O Banquete de Três Dias

O silêncio que se abateu sobre o dormitório do Stray Kids após a partida dos outros membros para o feriado de curta duração era quase palpável. Lee Know, Hyunjin, Felix, Han e I.N haviam viajado para visitar suas famílias, mas Bang Chan, Changbin e Seungmin decidiram ficar, sob a desculpa de "finalizar produções pendentes". Era uma mentira conveniente. A verdade é que, desde a noite em que Changbin se juntara a eles, a dinâmica entre o trio havia se tornado um vício que nenhum deles conseguia, ou queria, abandonar.

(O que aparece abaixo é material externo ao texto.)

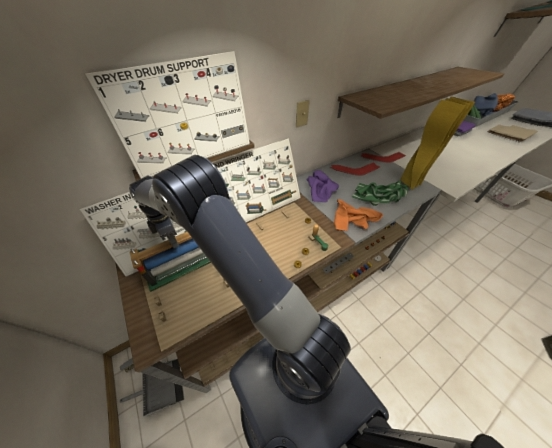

Assim que a porta principal se fechou e o som da van se distanciou na rua, a atmosfera no apartamento mudou. Não havia mais necessidade de sussurros, de portas trancadas às pressas ou de esconder marcas no pescoço. Bang Chan, em pé no centro da sala, olhou para Seungmin, que estava jogado no sofá, ainda usando um moletom largo.

— Tire isso — ordenou Chan, a voz carregada de uma autoridade que fez o estômago de Seungmin dar voltas. — Pelos próximos três dias, eu não quero ver um único fio de tecido tocando a sua pele, a menos que sejamos nós a colocá-lo.

Seungmin não hesitou. Ele se levantou, os olhos brilhando com aquela mistura de submissão e desafio que tanto excitava os mais velhos. Ele puxou o moletom pela cabeça e deixou a calça cair, ficando completamente nu no meio da sala iluminada pela luz da tarde. Ele se sentia exposto, mas a forma como os olhos de Changbin e Chan o devoravam o fazia se sentir o centro do universo.

— Um boneco perfeito — comentou Changbin, aproximando-se para circular a cintura de Seungmin com os braços fortes. — Você sabe o que isso significa, não sabe, Minnie? Você não é mais um membro do grupo por esses dias. Você é o nosso brinquedo. Você não come, não dorme e não se move sem a nossa permissão.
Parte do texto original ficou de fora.